This means that (20) can be computed by means of the Cholesky decomposition of \(\textbf{G}^T\textbf{G}\) only; the factor \(\textbf{Q}\) is not needed.

We now give a new interpretation of Fletcher’s extension of LMSD to general nonlinear problems [1, Sec. 4], in terms of a specific perturbation of \(\textbf{Y}\). Fletcher notices that the matrix \(\textbf{T}\) (8) is an upper Hessenberg matrix and can still be computed from the matrix of gradients, but, because of Theorem 4, there is no guarantee that \(\textbf{T}\) corresponds to a low-dimensional representation of a symmetric approximate Hessian matrix.
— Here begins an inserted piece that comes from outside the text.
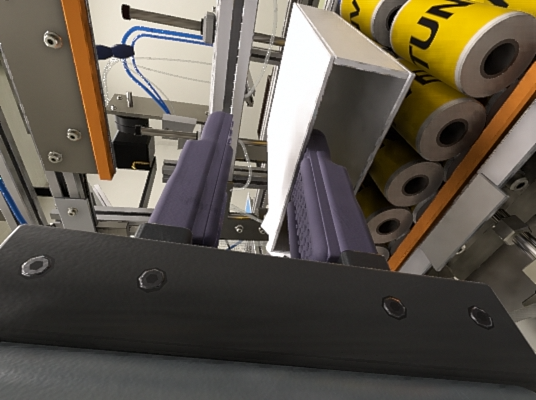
Since the eigenvalues of \(\textbf{T}\) might be complex, Fletcher proposes to enforce \(\textbf{T}\) to be tridiagonal by replacing its strict upper triangular part with the transpose of its strict lower triangular part. We now show that this operation in fact corresponds to a perturbation of the \(\textbf{Y}\) matrix. To the best of our knowledge, this result is new.

Proposition 5

Let \(\textbf{T}\) be as in (8) and consider its decomposition \(\textbf{T}= \textbf{L}+ \varvec{\Lambda } + \textbf{U}\), where \(\textbf{L}\) (\(\textbf{U}\)) is strictly lower (upper) triangular and \(\mathbf \Lambda \) is diagonal. Moreover, let \(\textbf{G}\) be full rank and \(\textbf{G}= \textbf{Q}\textbf{R}\) its QR decomposition. If

$$ \Delta \textbf{Y}= \textbf{Q}\,(\textbf{U}-\textbf{L}^T)\, \textbf{R}\textbf{D}^{-1}, $$

then \(\widetilde{\textbf{Y}}^T\textbf{S}= (\textbf{Y}+ \Delta \textbf{Y})^T\textbf{S}\) is symmetric and there exists a symmetric \(\textbf{A}_{+}\) such that \(\widetilde{\textbf{Y}} = \textbf{A}_{+}\textbf{S}\) and \(\textbf{Q}^T\textbf{A}_{+}\textbf{Q}= \textbf{L}+ \varvec{\Lambda } + \textbf{L}^T\).

Proof

First, we prove that \(\textbf{S}^T\widetilde{\textbf{Y}}\) is symmetric. By replacing the expression for \(\Delta \textbf{Y}\) and exploiting the QR decomposition of \(\textbf{G}\), we get

$$\begin{aligned} \textbf{S}^T\widetilde{\textbf{Y}}&= -\textbf{D}^{-1}\textbf{R}^T\big (-[\,{\textbf{R}} \ \ {\textbf{r}}\,]\, \textbf{J}\textbf{R}^{-1} + \textbf{U}- \textbf{L}^T\big )\, \textbf{R}\textbf{D}^{-1}\\&= -\textbf{D}^{-1}\textbf{R}^T\big (-(\textbf{L}+ \varvec{\Lambda } + \textbf{U}) + \textbf{U}- \textbf{L}^T\big )\, \textbf{R}\textbf{D}^{-1}\\&= \textbf{D}^{-1}\textbf{R}^T\big (\textbf{L}+ \varvec{\Lambda } + \textbf{L}^T\big )\, \textbf{R}\textbf{D}^{-1}. \end{aligned}$$

Therefore \(\textbf{S}^T\widetilde{\textbf{Y}}\) is symmetric; Theorem 4 implies that there exists a symmetric \(\textbf{A}_{+}\) such that \(\widetilde{\textbf{Y}} = \textbf{A}_{+}\textbf{S}\). From this secant equation, it follows from (19) that

$$\begin{aligned} \textbf{Q}^T\textbf{A}_{+}\textbf{Q}= \big (\textbf{L}+ \varvec{\Lambda } + \textbf{L}^T\big )\, \textbf{R}\textbf{D}^{-1}(\textbf{D}\textbf{R}^{-1}) = \textbf{L}+ \varvec{\Lambda } + \textbf{L}^T. \end{aligned}$$

\(\square \)

From this proposition, we are able to provide an upper bound for the spectral norm of the perturbation \(\Delta \textbf{Y}\):

$$ \Vert \Delta \textbf{Y}\Vert _2 \le \max _{i}\beta _i\cdot \Vert \textbf{R}\Vert _2 \cdot \Vert \textbf{T}- (\textbf{L}+ \varvec{\Lambda } + \textbf{L}^T)\Vert _2 , $$

where \(\max _{i}\beta _i\) is the largest stepsize among the latest m steps. This suggests that the size of the perturbation \(\Delta \textbf{Y}\) is determined not only by the distance between \(\textbf{T}\) and its symmetrization, as expected, but also by the spectral norm of \(\textbf{R}\): if this is large, the upper bound may also be large.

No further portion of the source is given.